Mein nachstehender Beitrag will ansatzweise beleuchten, ob die vorangestellte Bedarfsanalyse zutrifft, ob die Einführung von Englisch als Verhandlungssprache dem angenommenen Missstand abhilft, ob und wie dies geschehen kann, ohne tragende Grundsätze unseres Verfahrensrechts zu verletzen, und welche organisatorischen und personellen Voraussetzungen zu schaffen wären. Dass ich dabei Wermutstropfen in die KfiH-Auslese gieße, kann ich nicht vermeiden – auch nicht angesichts der Tatsache, dass ich an dem Entwurf mitgearbeitet habe. Wie manch anderem Teilnehmer ging es mir darum, politisch offenbar längst beschlossene Absichten zumindest praktikabel und an unserem Prozess- und Gerichtsverfassungsrecht orientiert zu gestalten.

 

Um welche Rechtsfälle geht es?

Vernünftigerweise beschränkt sich die Initiative auf bestimmte „Handelssachen“ im Sinne von § 95 Abs. 1 GVG. Vorwiegend wird es um Konflikte aus „grenzüberschreitenden“ beiderseitigen Handelsgeschäften (§ 95 Abs. 1 Nr. 1 GVG) gehen, auch gesellschaftsrechtliche Streitigkeiten (§ 95 Abs. 1 Nr. 4a GVG) kommen durchaus in Betracht.
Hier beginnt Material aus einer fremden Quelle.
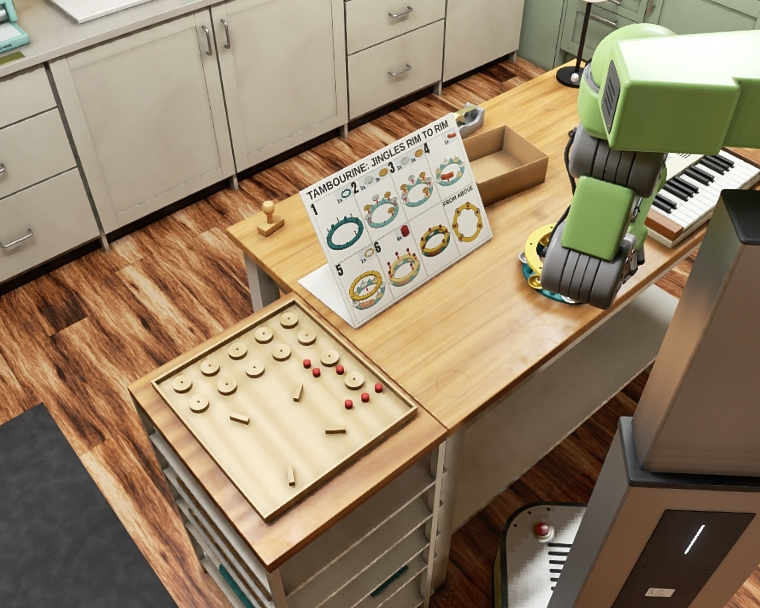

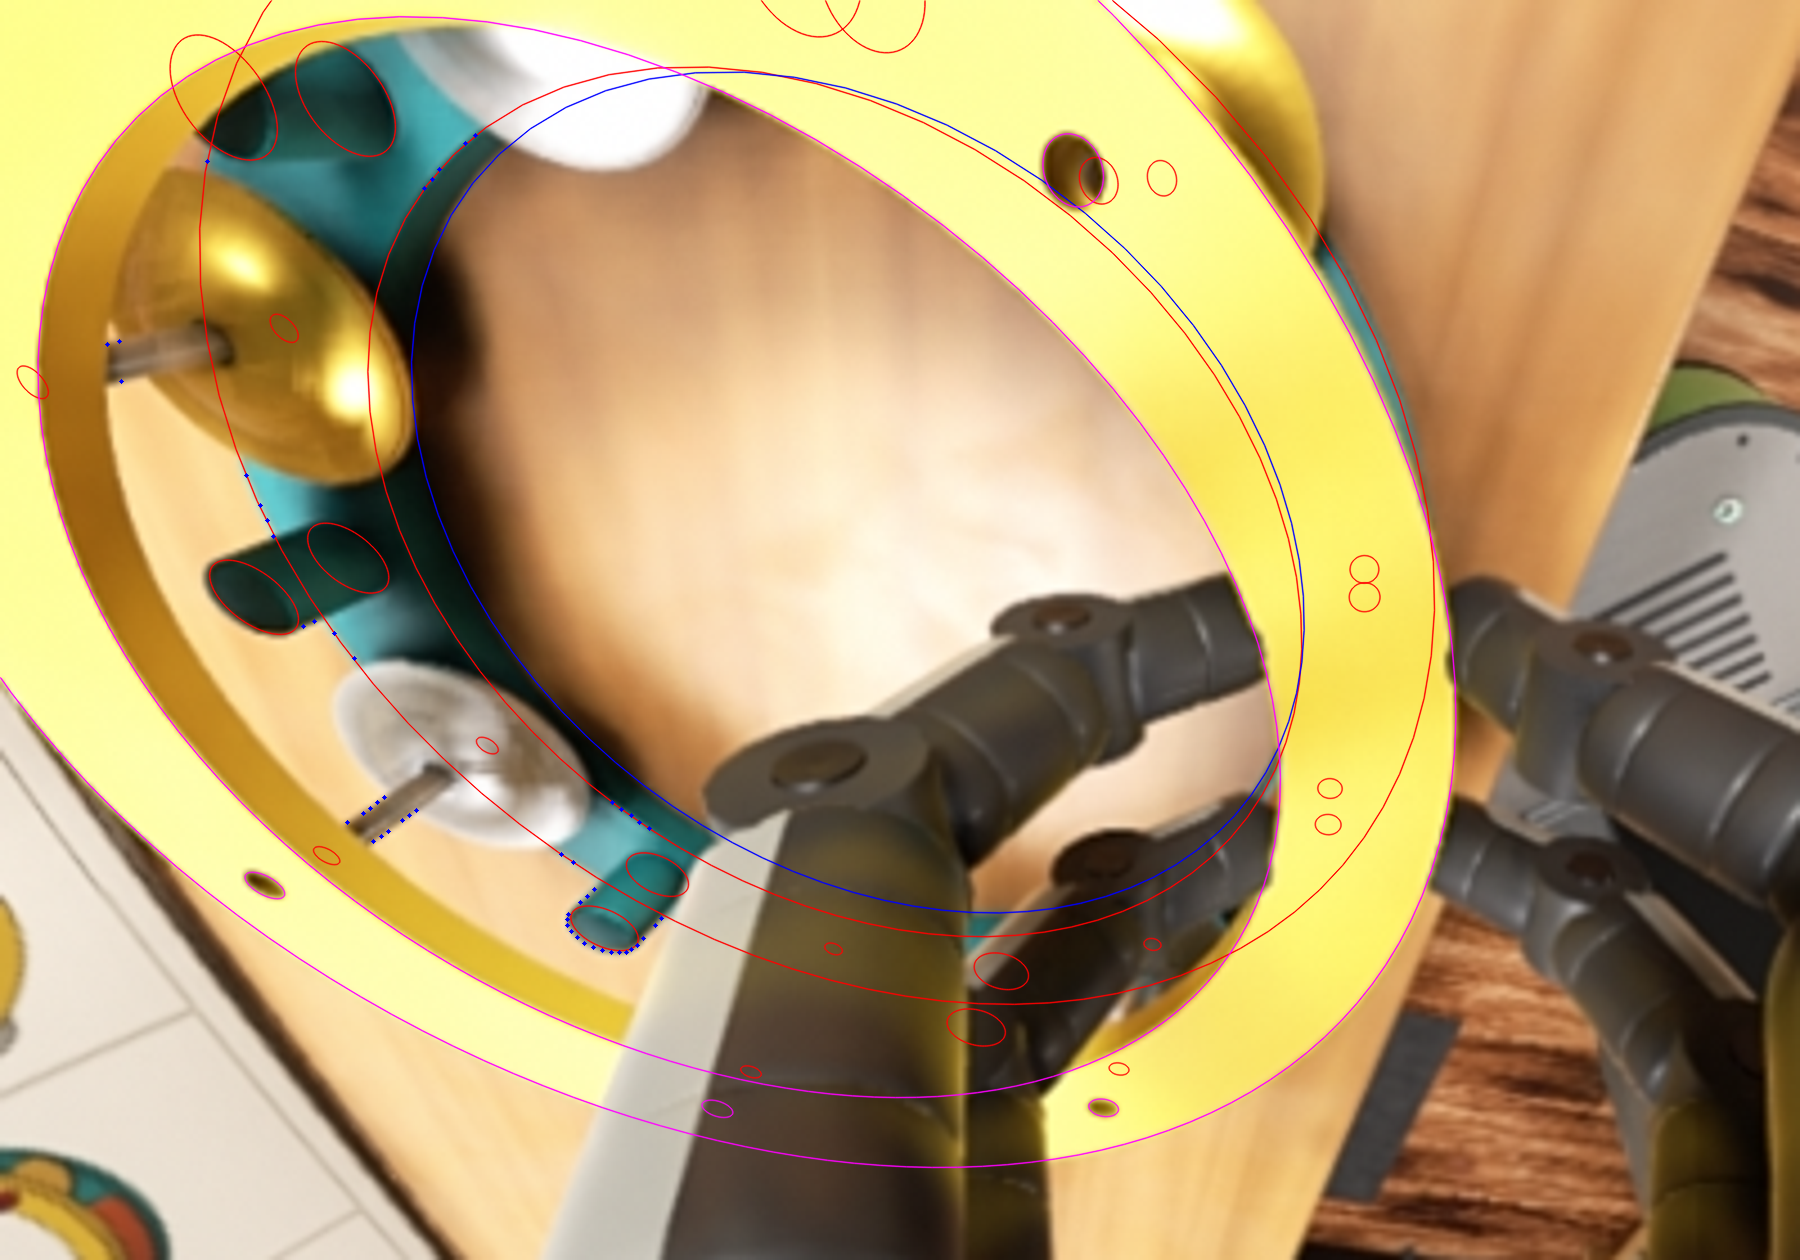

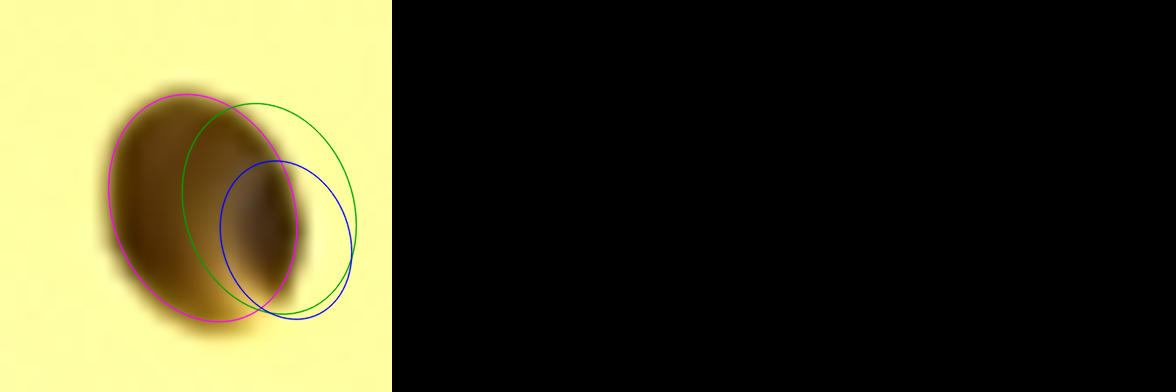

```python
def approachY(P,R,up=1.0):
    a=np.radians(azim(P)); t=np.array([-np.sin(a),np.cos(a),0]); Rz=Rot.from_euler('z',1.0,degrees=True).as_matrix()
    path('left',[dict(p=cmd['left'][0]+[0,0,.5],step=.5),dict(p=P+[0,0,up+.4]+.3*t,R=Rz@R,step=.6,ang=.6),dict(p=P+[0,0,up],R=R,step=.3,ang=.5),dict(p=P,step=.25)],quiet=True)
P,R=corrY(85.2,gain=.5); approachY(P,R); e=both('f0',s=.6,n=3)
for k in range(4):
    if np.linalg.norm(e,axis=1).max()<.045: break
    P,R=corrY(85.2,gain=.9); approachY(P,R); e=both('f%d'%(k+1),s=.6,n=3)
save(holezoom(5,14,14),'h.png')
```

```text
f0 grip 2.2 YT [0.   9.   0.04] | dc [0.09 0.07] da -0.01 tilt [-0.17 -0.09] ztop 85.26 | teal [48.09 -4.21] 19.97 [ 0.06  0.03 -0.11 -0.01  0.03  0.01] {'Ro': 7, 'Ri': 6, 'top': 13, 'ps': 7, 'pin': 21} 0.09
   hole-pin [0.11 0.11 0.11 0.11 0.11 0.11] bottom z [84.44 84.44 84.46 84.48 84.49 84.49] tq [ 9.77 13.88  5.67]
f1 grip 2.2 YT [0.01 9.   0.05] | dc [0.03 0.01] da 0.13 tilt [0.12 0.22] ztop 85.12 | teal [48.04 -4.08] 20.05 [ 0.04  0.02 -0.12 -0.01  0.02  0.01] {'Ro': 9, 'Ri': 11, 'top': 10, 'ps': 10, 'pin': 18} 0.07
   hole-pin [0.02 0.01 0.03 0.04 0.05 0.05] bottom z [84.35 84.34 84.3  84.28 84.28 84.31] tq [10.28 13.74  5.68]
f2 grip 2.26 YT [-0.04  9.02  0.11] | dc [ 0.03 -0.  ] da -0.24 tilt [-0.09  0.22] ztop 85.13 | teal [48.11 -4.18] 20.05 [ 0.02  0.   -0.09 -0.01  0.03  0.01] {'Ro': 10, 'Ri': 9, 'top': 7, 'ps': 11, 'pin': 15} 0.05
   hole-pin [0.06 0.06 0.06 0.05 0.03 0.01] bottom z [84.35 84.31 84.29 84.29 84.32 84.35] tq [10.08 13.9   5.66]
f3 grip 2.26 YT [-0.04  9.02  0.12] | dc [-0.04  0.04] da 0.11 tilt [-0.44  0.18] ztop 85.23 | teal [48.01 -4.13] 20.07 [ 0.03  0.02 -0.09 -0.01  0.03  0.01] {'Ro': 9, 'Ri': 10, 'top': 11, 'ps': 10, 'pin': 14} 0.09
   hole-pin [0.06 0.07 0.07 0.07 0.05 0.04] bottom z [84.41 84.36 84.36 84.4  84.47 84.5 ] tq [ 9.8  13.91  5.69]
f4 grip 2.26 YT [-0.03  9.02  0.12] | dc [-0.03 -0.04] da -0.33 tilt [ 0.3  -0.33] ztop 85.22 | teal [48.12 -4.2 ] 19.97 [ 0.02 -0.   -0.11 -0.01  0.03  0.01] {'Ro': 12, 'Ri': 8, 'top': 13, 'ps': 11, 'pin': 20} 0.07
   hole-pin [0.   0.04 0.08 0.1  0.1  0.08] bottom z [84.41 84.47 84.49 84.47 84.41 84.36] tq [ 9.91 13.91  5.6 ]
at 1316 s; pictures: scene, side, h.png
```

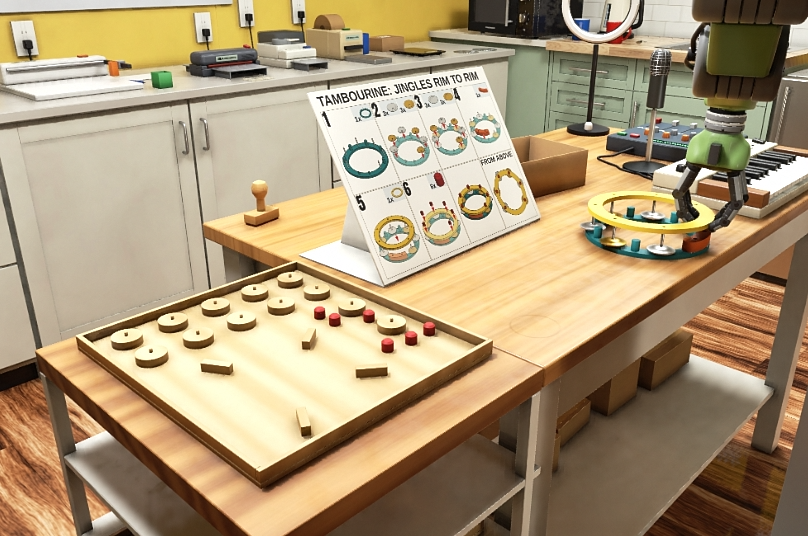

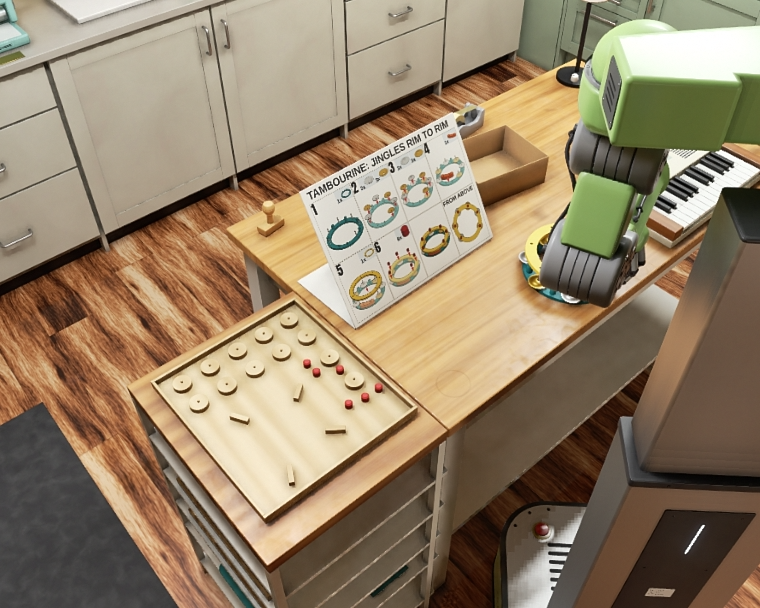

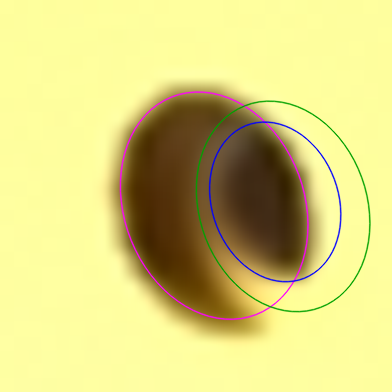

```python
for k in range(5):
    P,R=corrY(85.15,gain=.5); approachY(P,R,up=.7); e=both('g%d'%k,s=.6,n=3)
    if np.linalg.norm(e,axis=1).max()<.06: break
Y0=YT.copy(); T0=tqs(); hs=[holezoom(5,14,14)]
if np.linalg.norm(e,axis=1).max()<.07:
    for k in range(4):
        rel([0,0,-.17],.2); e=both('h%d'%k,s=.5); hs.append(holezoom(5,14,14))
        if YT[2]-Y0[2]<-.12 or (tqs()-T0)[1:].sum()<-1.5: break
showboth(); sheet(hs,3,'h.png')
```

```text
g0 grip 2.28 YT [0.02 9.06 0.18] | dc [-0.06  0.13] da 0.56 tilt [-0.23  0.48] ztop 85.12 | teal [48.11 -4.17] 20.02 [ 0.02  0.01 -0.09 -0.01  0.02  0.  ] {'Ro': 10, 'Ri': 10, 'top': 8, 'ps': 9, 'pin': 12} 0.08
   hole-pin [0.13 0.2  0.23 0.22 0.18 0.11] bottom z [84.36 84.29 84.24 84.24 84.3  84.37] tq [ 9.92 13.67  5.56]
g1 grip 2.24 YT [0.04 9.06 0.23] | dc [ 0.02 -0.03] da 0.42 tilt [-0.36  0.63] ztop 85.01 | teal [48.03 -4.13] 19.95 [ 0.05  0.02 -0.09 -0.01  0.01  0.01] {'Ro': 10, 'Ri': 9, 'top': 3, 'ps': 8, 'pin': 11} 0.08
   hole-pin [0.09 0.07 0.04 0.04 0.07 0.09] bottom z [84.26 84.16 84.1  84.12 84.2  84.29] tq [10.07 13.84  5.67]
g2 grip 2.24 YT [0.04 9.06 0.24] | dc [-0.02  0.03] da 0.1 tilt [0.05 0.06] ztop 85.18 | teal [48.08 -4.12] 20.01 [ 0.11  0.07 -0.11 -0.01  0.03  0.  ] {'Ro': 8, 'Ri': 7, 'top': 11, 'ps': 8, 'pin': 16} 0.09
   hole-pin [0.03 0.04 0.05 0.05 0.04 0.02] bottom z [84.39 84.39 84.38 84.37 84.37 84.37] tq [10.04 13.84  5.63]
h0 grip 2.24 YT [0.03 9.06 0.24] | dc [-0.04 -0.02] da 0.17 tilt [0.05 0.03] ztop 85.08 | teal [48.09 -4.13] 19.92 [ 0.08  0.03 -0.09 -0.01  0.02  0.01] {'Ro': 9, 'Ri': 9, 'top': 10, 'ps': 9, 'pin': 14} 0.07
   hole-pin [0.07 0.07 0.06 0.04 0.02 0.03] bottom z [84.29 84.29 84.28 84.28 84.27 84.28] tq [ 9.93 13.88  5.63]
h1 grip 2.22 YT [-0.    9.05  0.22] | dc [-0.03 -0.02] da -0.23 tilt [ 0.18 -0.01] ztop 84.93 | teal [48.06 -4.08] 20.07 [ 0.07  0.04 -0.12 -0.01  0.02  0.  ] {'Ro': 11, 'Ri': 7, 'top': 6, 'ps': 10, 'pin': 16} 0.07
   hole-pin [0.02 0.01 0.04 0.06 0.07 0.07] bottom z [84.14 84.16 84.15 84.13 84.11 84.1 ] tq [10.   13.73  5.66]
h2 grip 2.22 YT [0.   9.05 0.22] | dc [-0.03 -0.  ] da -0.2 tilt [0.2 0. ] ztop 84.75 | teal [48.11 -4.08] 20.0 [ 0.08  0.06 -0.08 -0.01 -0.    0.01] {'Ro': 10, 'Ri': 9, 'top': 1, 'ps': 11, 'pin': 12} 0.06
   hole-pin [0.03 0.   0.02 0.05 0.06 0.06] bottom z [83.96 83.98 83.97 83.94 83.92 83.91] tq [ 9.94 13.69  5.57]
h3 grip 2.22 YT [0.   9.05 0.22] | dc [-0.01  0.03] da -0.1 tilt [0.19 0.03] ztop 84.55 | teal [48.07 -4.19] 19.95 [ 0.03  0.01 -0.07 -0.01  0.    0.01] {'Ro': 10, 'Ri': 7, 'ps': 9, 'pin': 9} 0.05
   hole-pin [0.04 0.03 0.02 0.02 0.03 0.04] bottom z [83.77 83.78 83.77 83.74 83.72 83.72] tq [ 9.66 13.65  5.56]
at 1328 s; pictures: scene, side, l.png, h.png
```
Nach dem Bekenntnis der Initiatoren sollen Prozessparteien, von denen zumindest eine ihren Sitz im Ausland hat, davon überzeugt werden, im Streitfall deutsche Gerichte anzurufen, eventuell indem diese bereits im Vertrag oder doch vor Prozessbeginn als zuständig vereinbart werden. Natürlich soll außerdem, soweit zulässig, materielles deutsches Recht gewählt werden – sonst geriete man ja in Konflikt mit dem Komplementärziel „Law – made in Germany“. Die KfiH wird also in Anwendung deutschen Prozess- und Sachrechts, aber zur Erhöhung ihrer Attraktivität auf Englisch verhandeln.

 

In Frage stellen kann man vorab, ob es sich wirklich so verhält, wie die Befürworter annehmen. Gewiss werden Prozesse, die auch vor deutsche staatliche Gerichte gebracht werden könnten, vor angelsächsischen Gerichten oder vor Schiedsgerichten, und dann auch in Englisch verhandelt. Gewiss werden – wie aber auch umgekehrt – in internationalen Verträgen deutsche Gerichte nicht prorogiert oder sogar derogiert. Empirische Untersuchungen darüber, dass dies gerade wegen der Gerichtssprache geschieht, fehlen jedoch. Auch wenn die eine oder andere ausländische Partei oder ihr Anwalt ein verständliches Missbehagen wegen der für sie fremden Rechtssprache empfinden und dies auch geäußert haben mag: im Grunde beruft man sich auf unbestimmte Eindrücke. Auch ich habe vereinzelt von ausländischen Schiedsgerichtsparteien gehört, die verlangt haben, dass das Schiedsgericht Englisch spricht – daraus lässt sich aber kein zuverlässiger Schluss auf ein verbreitetes Bedürfnis ziehen.

 

Das Verständigungsproblem beschränkt sich ferner – jedenfalls in der Praxis der Hamburger Kammern – auf die mündliche Verhandlung. Die Hamburger Kammern für Handelssachen sind längst Kammern für internationale Handelssachen, nicht nur aufgrund der Konflikte, die vor ihnen ausgetragen werden, sondern auch wegen der Sprache und wegen des anzuwendenden Rechts. Es gehört zum richterlichen Alltag, dass Vertragsdokumente, vorgerichtliche Korrespondenz und sonstige Anlagen bis hin zu Sachverständigengutachten auf Englisch verfasst sind, selbst bei innerdeutschen Rechtsstreitigkeiten. Und nach hiesiger Praxis werden diese Schriftstücke ohne Übersetzung in das Verfahren eingeführt, bewertet und ggf. auch im Original – etwa im Tatbestand – zitiert. Wenn die vorhandenen Sprachkenntnisse im Einzelfall nicht ausreichen oder Zweifel an der richtigen Übersetzung bestehen, wird eben ein (Fach)Wörterbuch – auch das online-Wörterbuch z.B. von LEO – herangezogen. Ist nach deutschem IPR ausländisches Sachrecht heranzuziehen, wird sich die KfH auch damit befassen, notfalls unter Einschaltung des Max-Planck-Instituts für internationales Recht als Sachverständigen.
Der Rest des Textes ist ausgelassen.